Frankie Dettori, les derniers tours de pistes d'une légende en Amérique du Sud

12/12/2025 - Actualités
Après avoir illuminé les hippodromes du monde entier, Frankie Dettori s’offre une dernière cavalcade sur le sol sud-américain. Une tournée d’adieu qui débute samedi en Argentine avant de se poursuivre en Uruguay, au Chili et au Brésil.

     A 55 ans, Dettori prépare sa retraite


À 55 ans, Frankie Dettori aborde la dernière ligne droite d’une carrière qui aura redéfini l’image du jockey moderne. Après avoir régné sur l’Europe, l’Italien a effectué une pige aux États-Unis et a décidé d’écrire la dernière page de son aventure en Amérique du Sud.

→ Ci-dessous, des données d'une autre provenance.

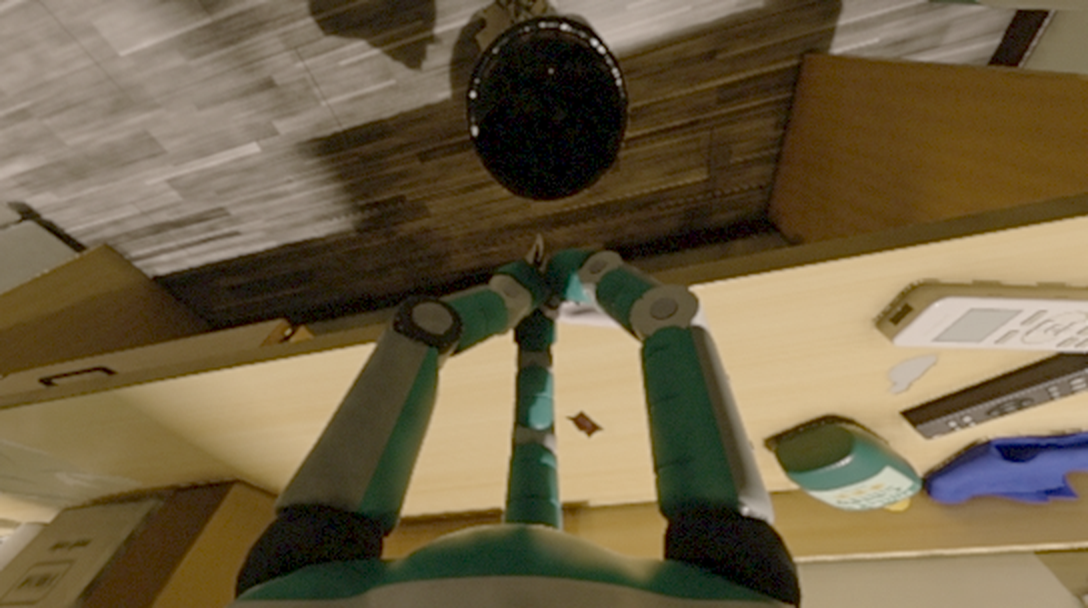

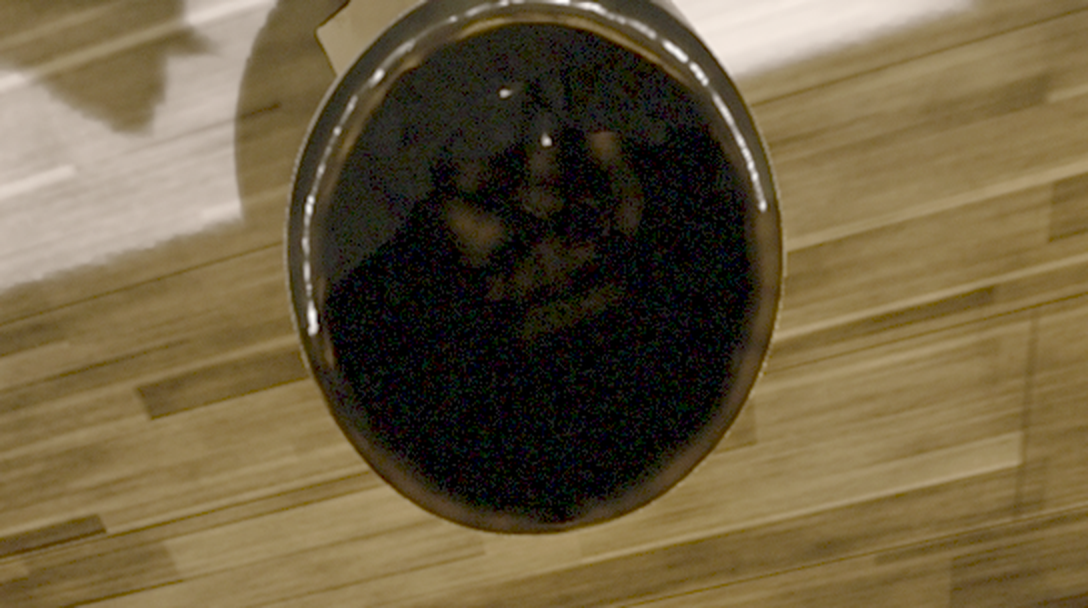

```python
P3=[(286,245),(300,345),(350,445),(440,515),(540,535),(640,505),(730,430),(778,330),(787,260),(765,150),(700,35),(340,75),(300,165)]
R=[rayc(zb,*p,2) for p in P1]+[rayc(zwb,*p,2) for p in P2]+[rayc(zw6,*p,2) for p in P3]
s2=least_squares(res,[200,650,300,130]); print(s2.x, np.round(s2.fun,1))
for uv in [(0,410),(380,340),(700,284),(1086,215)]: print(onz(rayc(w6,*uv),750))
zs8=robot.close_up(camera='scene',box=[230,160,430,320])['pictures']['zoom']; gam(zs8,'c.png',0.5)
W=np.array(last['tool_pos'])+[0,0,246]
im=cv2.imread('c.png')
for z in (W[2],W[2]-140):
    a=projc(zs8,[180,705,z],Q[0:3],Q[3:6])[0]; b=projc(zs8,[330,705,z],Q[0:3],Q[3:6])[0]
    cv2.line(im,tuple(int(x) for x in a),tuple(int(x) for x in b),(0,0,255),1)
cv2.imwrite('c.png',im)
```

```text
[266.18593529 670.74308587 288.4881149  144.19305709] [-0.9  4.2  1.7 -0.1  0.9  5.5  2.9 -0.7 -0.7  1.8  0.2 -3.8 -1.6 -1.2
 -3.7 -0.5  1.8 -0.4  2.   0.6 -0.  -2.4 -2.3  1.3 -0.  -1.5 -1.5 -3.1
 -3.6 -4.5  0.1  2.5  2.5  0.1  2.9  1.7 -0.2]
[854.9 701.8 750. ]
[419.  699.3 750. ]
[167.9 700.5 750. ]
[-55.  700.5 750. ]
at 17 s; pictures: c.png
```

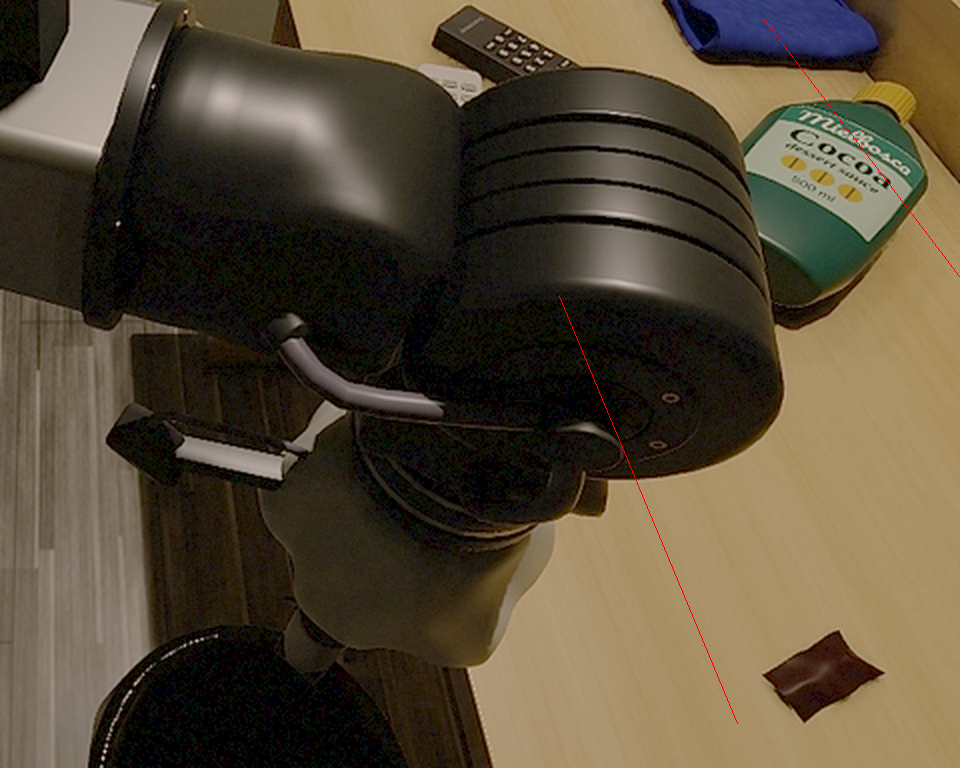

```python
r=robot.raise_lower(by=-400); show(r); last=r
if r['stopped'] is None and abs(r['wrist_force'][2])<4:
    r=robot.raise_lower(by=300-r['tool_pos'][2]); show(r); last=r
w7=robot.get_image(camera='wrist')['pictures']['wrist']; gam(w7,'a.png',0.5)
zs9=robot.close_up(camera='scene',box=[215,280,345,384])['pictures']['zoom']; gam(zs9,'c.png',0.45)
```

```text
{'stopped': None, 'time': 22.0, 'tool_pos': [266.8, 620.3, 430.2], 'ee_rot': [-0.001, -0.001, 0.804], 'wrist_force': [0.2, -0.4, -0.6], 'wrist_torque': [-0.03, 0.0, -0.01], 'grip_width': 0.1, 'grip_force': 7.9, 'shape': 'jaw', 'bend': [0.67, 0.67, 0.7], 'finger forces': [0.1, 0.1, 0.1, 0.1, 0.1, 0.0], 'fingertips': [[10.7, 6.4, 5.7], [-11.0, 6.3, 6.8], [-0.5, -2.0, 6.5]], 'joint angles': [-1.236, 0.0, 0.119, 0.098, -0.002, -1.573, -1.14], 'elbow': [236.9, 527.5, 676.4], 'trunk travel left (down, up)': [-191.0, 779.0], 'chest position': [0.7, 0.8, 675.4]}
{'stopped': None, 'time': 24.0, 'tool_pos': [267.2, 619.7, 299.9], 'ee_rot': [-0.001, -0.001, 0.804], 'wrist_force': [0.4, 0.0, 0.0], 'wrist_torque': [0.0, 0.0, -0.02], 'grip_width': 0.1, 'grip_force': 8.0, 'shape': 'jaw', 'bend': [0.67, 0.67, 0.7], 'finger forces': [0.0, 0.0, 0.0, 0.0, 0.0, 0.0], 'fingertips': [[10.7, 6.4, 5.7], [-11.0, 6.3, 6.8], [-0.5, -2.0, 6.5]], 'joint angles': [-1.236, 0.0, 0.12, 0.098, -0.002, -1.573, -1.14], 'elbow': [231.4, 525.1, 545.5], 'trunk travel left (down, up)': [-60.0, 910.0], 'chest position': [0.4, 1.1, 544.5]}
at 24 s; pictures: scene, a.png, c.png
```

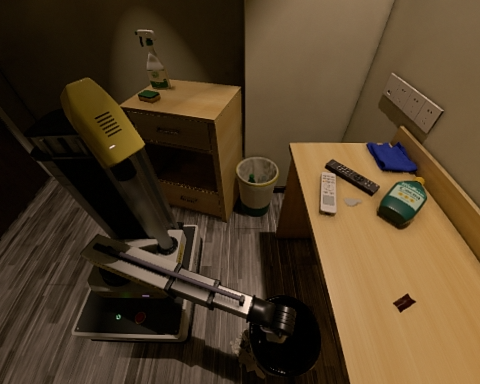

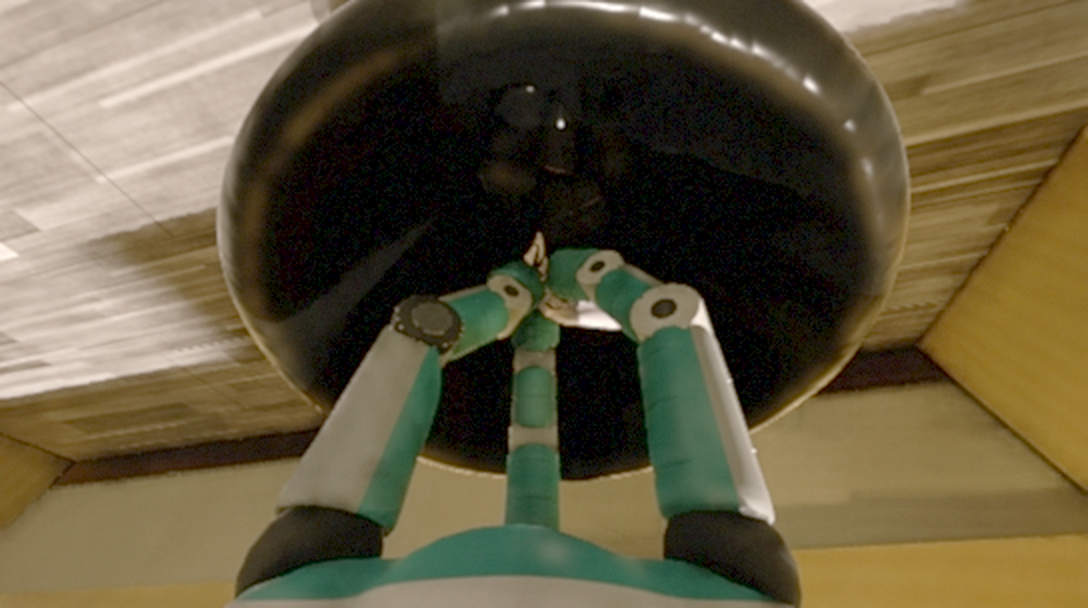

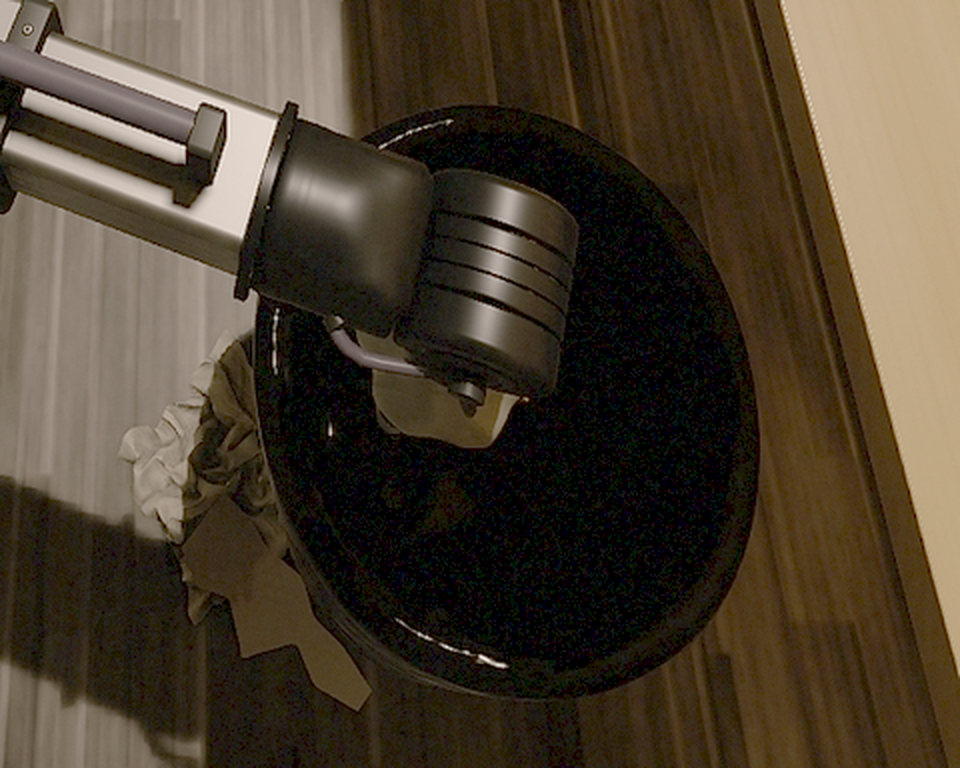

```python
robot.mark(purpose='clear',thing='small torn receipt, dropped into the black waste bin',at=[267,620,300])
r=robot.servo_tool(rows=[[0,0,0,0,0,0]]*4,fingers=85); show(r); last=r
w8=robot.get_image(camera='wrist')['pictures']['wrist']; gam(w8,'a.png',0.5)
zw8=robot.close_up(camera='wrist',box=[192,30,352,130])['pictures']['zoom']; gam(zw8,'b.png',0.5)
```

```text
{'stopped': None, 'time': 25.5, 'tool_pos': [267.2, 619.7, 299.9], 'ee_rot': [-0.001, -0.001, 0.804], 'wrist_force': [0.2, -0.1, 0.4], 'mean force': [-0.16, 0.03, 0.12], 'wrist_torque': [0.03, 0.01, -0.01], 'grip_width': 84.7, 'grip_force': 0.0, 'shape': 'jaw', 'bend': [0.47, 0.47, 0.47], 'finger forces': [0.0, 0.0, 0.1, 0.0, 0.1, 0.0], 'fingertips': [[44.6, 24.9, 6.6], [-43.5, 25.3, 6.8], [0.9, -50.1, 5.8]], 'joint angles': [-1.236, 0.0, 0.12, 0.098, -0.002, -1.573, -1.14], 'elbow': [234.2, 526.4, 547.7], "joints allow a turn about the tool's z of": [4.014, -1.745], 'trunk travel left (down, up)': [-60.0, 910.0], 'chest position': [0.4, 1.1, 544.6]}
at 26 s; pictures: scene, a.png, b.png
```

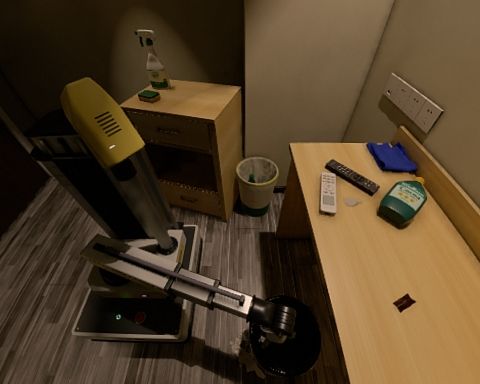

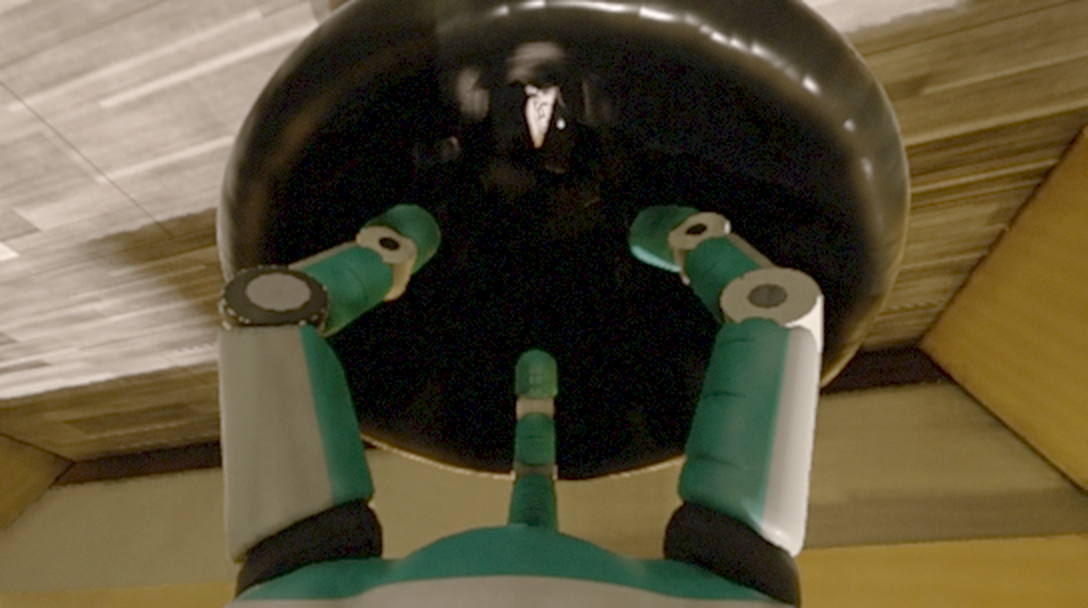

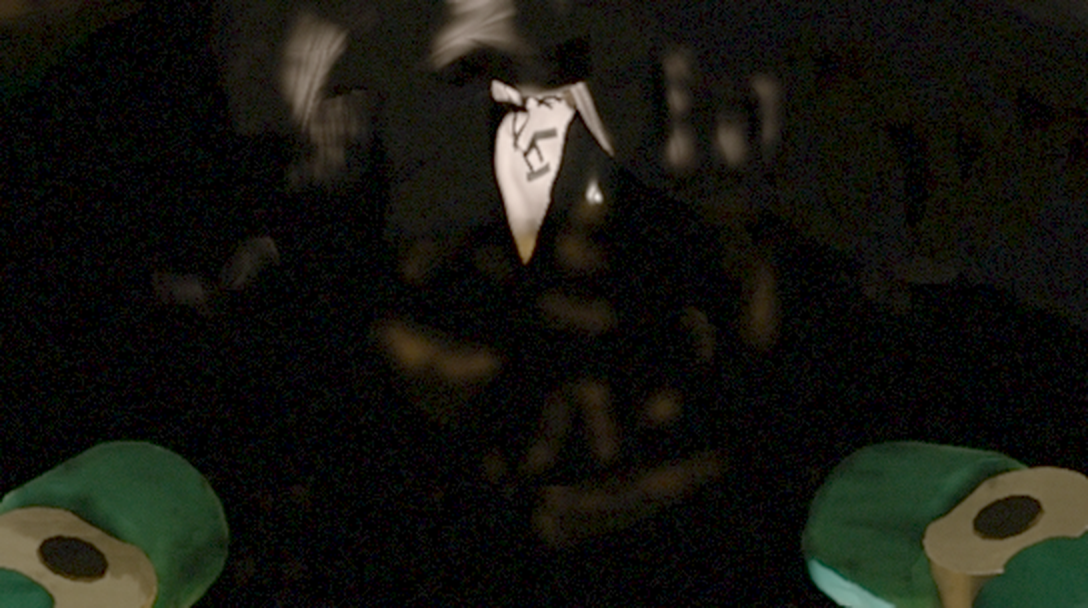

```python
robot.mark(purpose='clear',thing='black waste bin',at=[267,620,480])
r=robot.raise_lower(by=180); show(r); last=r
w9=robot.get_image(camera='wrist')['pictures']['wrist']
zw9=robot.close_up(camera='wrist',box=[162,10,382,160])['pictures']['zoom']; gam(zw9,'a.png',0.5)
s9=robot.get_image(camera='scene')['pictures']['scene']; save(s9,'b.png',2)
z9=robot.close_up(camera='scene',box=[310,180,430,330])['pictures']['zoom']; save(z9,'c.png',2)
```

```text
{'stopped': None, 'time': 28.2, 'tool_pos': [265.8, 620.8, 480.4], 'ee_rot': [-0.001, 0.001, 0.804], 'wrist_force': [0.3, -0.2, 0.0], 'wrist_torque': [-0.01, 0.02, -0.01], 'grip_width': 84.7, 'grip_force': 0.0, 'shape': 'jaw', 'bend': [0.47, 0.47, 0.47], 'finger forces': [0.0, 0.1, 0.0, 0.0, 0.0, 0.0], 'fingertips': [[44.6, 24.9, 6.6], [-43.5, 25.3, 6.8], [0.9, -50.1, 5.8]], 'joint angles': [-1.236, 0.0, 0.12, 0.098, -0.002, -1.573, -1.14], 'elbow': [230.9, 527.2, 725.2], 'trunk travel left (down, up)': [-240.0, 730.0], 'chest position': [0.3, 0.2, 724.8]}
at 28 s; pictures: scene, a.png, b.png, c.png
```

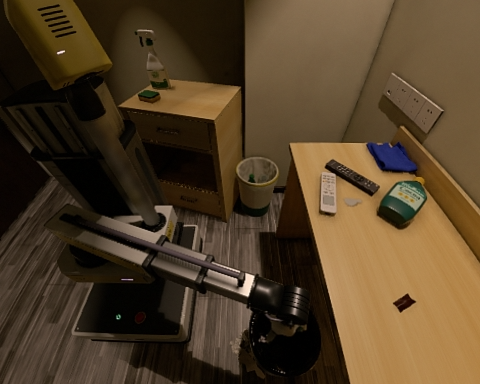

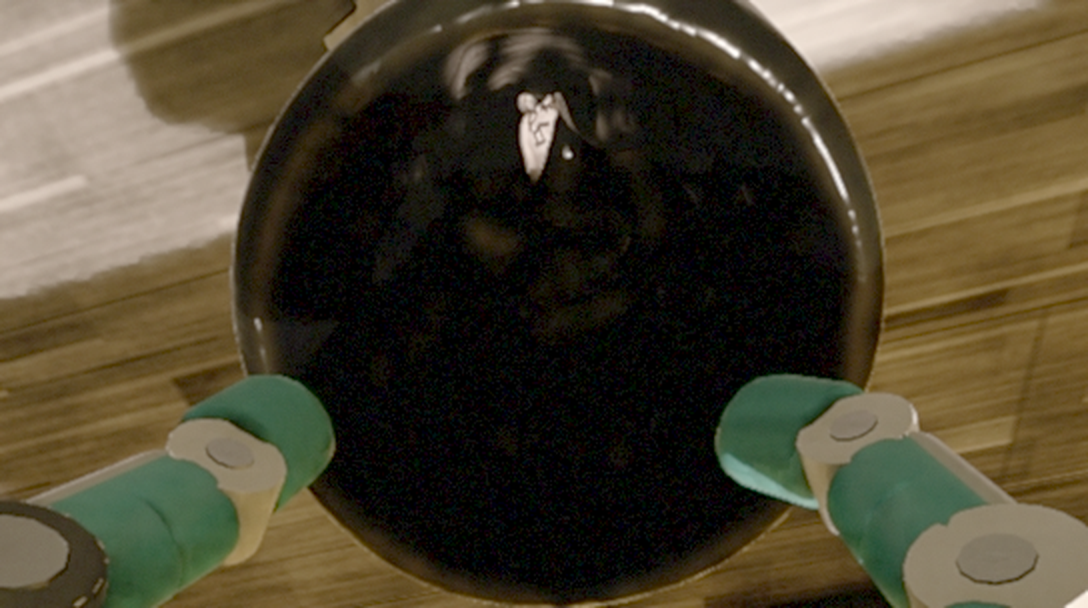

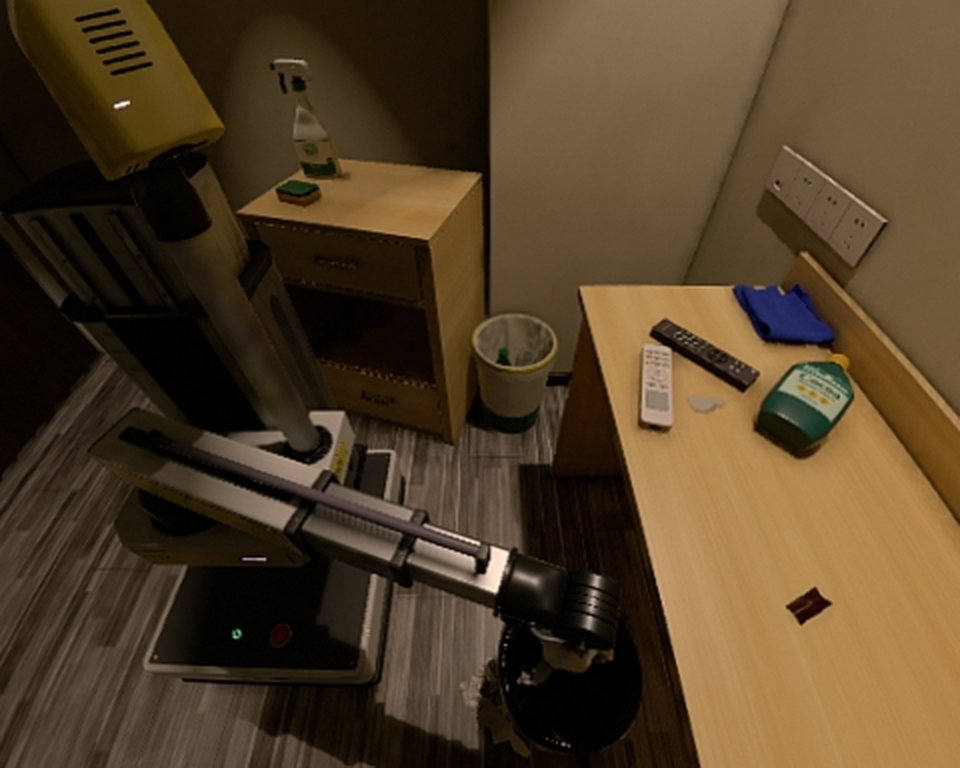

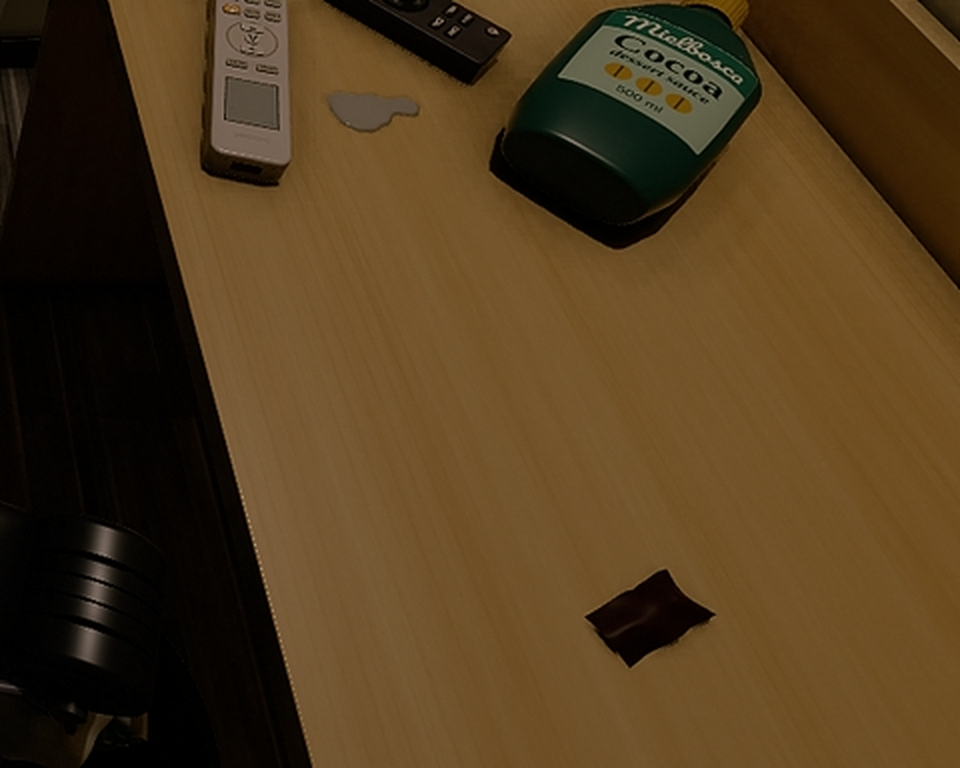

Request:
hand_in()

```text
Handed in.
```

Ce baroud d’honneur commence ce samedi sur les terres les plus vibrantes du turf sud-américain : l’Argentine. L’hippodrome de San Isidro et le Gran Premio Carlos Pellegrini (Gr.1), véritable monument local, lui offrent un théâtre parfaitement adapté pour lancer son ultime tournée. L’accueil sera assurément à la hauteur de la popularité mondiale du jockey. Les locaux ont déjà vu Dettori monter à Palermo en 2008, mais auront cette fois le privilège de le voir au crépuscule de sa carrière.
 
 
  Les tribunes de l'hippodrome de San Isidro devraient être pleines à craquer samedi
 
 
Après Buenos Aires, direction Montevideo pour le Gran Premio José Pedro Ramírez, rendez-vous majeur de l’Uruguay, disputé chaque 6 janvier. Là encore, Dettori se glisse dans une culture différente, marquée par un mélange de tradition et de ferveur populaire. L’itinéraire initial devait s’achever au Chili, lors du Derby de Valparaíso, mais la route finale a été réorientée vers le Brésil pour une conclusion plus grandiose encore. C’est à Rio de Janeiro, au pied du Christ Rédempteur, sur l’hippodrome mythique de Gávea, que Dettori tirera sa dernière révérence sud-américaine.
 
 
   Le Christ Rédempteur surplombre l'hippodrome brésilien de Gavea
 
 
Le décor y est unique : une piste située entre mer, jungle urbaine et montagnes, héritière d’une longue tradition hippique brésilienne. C’est un lieu où l’on vient autant pour l’atmosphère que pour la compétition, et il semble presque écrit que Dettori y boucle sa tournée. Le Brésil apporte à cette fin de parcours une dimension presque cinématographique, où cet artiste à la carrière exceptionnelle prendra congé dans un cadre spectaculaire, entouré d’un public qui n’a peut-être jamais vibré pour ses victoires européennes, mais qui reconnaît instinctivement la présence d’un crack. Cette tournée d’adieu, Frankie Dettori l’a finalement faite à son image : populaire, sans frontières et pleine de panache.